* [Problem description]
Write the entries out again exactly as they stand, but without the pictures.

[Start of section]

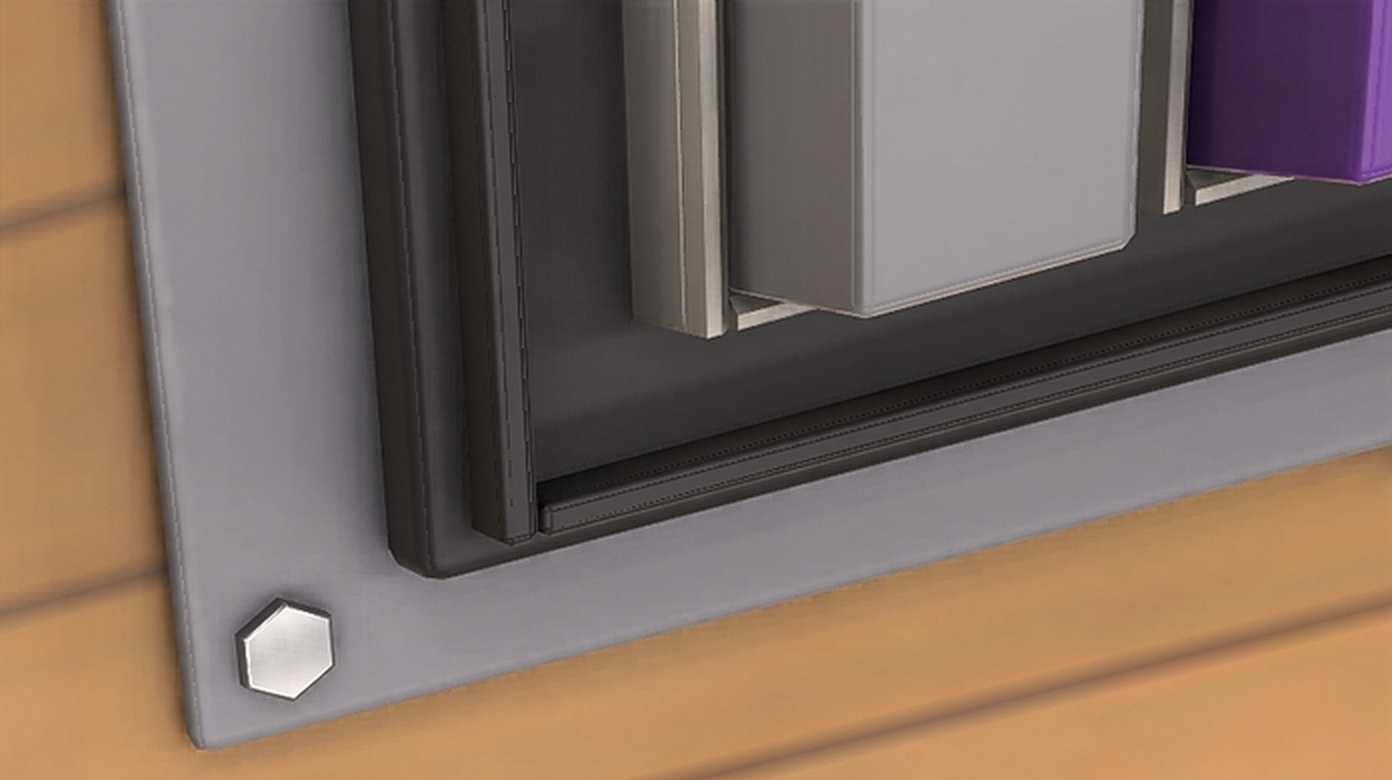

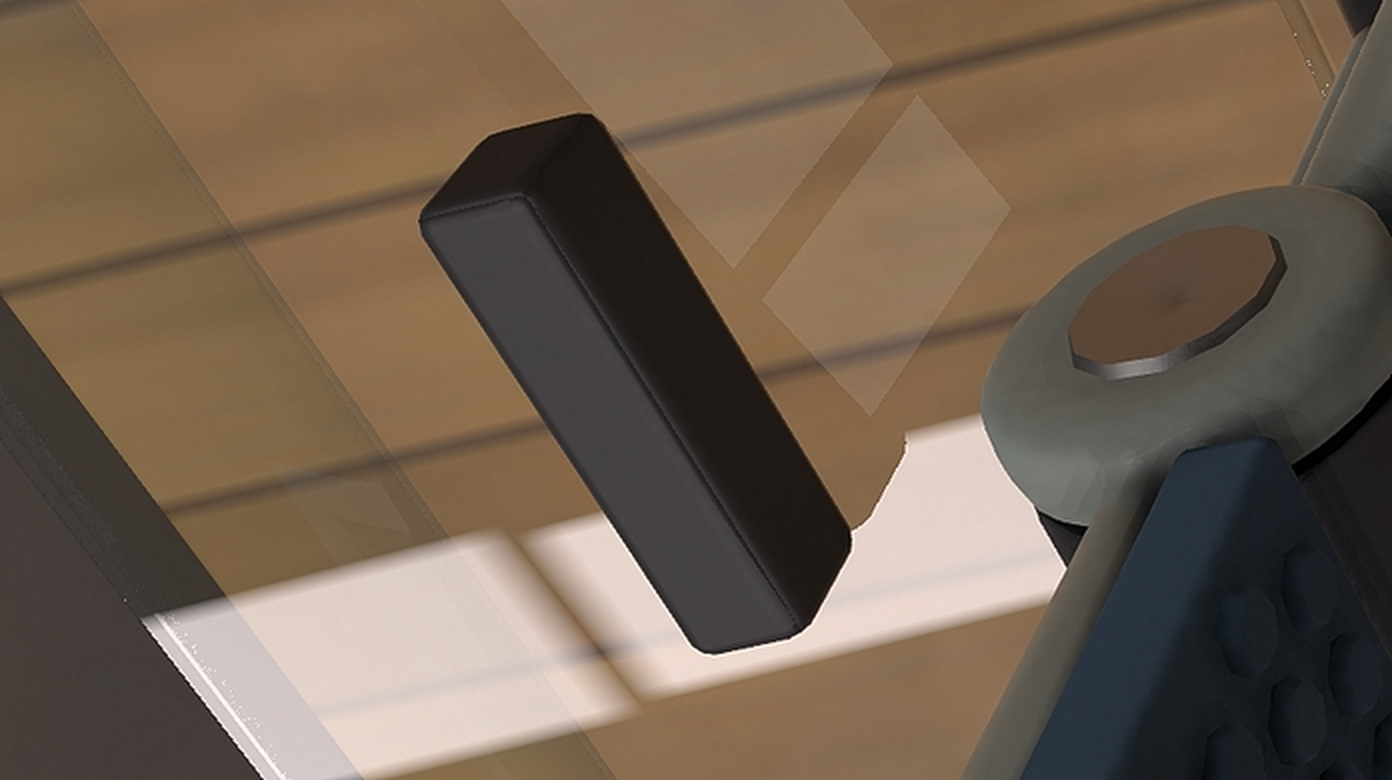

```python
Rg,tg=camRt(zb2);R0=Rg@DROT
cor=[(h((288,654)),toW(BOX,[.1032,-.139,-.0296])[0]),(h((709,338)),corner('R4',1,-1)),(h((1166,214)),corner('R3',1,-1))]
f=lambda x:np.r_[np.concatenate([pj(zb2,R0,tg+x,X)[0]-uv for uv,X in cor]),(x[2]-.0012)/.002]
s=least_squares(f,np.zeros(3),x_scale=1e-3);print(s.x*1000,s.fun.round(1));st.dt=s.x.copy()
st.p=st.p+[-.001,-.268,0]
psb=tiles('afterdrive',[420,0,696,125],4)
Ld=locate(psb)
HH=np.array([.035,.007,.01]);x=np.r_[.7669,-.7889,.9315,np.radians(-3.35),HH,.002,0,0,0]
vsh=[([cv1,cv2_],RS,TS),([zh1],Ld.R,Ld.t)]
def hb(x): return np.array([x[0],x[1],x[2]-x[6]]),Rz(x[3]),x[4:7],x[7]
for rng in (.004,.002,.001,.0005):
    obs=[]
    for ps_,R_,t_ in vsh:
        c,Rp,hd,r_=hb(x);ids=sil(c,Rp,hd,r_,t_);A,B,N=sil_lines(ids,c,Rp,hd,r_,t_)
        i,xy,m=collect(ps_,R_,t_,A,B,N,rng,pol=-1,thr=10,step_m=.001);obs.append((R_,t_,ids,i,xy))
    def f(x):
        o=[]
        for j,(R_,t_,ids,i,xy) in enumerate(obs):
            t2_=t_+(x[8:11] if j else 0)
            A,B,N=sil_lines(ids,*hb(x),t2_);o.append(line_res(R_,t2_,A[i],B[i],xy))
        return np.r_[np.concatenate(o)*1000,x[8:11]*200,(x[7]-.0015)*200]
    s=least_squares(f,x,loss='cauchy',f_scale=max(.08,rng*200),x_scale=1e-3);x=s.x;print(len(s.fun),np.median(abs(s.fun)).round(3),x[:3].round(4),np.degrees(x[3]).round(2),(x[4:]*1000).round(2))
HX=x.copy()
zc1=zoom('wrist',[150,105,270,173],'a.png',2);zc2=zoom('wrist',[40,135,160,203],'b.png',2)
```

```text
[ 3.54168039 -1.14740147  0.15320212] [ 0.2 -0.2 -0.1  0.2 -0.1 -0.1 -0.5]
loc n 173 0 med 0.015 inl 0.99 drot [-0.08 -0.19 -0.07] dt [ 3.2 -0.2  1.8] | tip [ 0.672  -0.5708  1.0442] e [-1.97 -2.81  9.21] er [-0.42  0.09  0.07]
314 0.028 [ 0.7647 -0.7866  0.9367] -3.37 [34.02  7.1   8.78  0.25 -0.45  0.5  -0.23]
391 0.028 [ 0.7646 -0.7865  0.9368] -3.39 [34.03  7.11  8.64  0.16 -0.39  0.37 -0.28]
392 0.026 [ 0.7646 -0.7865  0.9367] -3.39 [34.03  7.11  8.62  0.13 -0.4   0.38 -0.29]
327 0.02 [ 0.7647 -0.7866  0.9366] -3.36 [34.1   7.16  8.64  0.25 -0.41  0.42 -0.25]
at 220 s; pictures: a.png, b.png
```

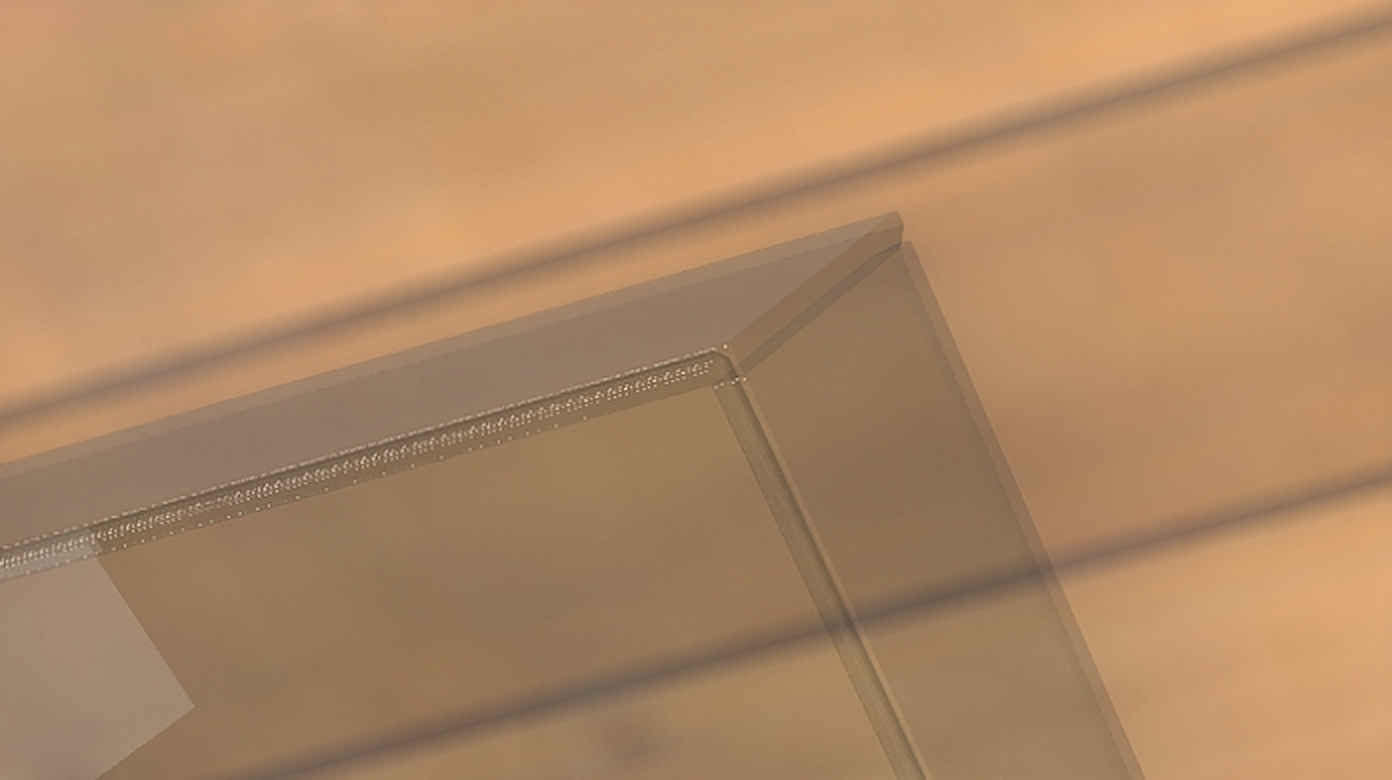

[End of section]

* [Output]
```python
Rg,tg=camRt(zb2);R0=Rg@DROT
cor=[(h((288,654)),toW(BOX,[.1032,-.139,-.0296])[0]),(h((709,338)),corner('R4',1,-1)),(h((1166,214)),corner('R3',1,-1))]
f=lambda x:np.r_[np.concatenate([pj(zb2,R0,tg+x,X)[0]-uv for uv,X in cor]),(x[2]-.0012)/.002]
s=least_squares(f,np.zeros(3),x_scale=1e-3);print(s.x*1000,s.fun.round(1));st.dt=s.x.copy()
st.p=st.p+[-.001,-.268,0]
psb=tiles('afterdrive',[420,0,696,125],4)
Ld=locate(psb)
HH=np.array([.035,.007,.01]);x=np.r_[.7669,-.7889,.9315,np.radians(-3.35),HH,.002,0,0,0]
vsh=[([cv1,cv2_],RS,TS),([zh1],Ld.R,Ld.t)]
def hb(x): return np.array([x[0],x[1],x[2]-x[6]]),Rz(x[3]),x[4:7],x[7]
for rng in (.004,.002,.001,.0005):
    obs=[]
    for ps_,R_,t_ in vsh:
        c,Rp,hd,r_=hb(x);ids=sil(c,Rp,hd,r_,t_);A,B,N=sil_lines(ids,c,Rp,hd,r_,t_)
        i,xy,m=collect(ps_,R_,t_,A,B,N,rng,pol=-1,thr=10,step_m=.001);obs.append((R_,t_,ids,i,xy))
    def f(x):
        o=[]
        for j,(R_,t_,ids,i,xy) in enumerate(obs):
            t2_=t_+(x[8:11] if j else 0)
            A,B,N=sil_lines(ids,*hb(x),t2_);o.append(line_res(R_,t2_,A[i],B[i],xy))
        return np.r_[np.concatenate(o)*1000,x[8:11]*200,(x[7]-.0015)*200]
    s=least_squares(f,x,loss='cauchy',f_scale=max(.08,rng*200),x_scale=1e-3);x=s.x;print(len(s.fun),np.median(abs(s.fun)).round(3),x[:3].round(4),np.degrees(x[3]).round(2),(x[4:]*1000).round(2))
HX=x.copy()
zc1=zoom('wrist',[150,105,270,173],'a.png',2);zc2=zoom('wrist',[40,135,160,203],'b.png',2)
```

```text
[ 3.54168039 -1.14740147  0.15320212] [ 0.2 -0.2 -0.1  0.2 -0.1 -0.1 -0.5]
loc n 173 0 med 0.015 inl 0.99 drot [-0.08 -0.19 -0.07] dt [ 3.2 -0.2  1.8] | tip [ 0.672  -0.5708  1.0442] e [-1.97 -2.81  9.21] er [-0.42  0.09  0.07]
314 0.028 [ 0.7647 -0.7866  0.9367] -3.37 [34.02  7.1   8.78  0.25 -0.45  0.5  -0.23]
391 0.028 [ 0.7646 -0.7865  0.9368] -3.39 [34.03  7.11  8.64  0.16 -0.39  0.37 -0.28]
392 0.026 [ 0.7646 -0.7865  0.9367] -3.39 [34.03  7.11  8.62  0.13 -0.4   0.38 -0.29]
327 0.02 [ 0.7647 -0.7866  0.9366] -3.36 [34.1   7.16  8.64  0.25 -0.41  0.42 -0.25]
at 220 s; pictures: a.png, b.png
```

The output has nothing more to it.